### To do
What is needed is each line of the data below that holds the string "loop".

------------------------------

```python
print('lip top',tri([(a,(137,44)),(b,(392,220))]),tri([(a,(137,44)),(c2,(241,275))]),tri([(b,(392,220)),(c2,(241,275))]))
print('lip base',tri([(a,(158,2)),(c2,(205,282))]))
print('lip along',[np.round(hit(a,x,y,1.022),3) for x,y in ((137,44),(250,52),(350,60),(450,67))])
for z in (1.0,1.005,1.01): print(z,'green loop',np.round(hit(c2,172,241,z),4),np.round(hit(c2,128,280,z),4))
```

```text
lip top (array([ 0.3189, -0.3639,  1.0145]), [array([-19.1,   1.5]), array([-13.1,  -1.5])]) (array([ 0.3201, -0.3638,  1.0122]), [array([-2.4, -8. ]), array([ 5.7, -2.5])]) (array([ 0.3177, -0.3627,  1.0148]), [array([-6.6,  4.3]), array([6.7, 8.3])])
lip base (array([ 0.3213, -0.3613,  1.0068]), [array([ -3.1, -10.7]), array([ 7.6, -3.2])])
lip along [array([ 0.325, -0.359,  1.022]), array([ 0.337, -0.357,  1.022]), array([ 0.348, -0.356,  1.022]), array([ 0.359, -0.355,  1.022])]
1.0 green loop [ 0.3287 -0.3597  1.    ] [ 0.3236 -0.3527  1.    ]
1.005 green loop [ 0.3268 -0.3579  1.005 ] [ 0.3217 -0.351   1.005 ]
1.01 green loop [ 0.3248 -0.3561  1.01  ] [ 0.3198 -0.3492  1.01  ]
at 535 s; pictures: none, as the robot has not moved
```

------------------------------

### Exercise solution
for z in (1.0,1.005,1.01): print(z,'green loop',np.round(hit(c2,172,241,z),4),np.round(hit(c2,128,280,z),4))
1.0 green loop [ 0.3287 -0.3597  1.    ] [ 0.3236 -0.3527  1.    ]
1.005 green loop [ 0.3268 -0.3579  1.005 ] [ 0.3217 -0.351   1.005 ]
1.01 green loop [ 0.3248 -0.3561  1.01  ] [ 0.3198 -0.3492  1.01  ]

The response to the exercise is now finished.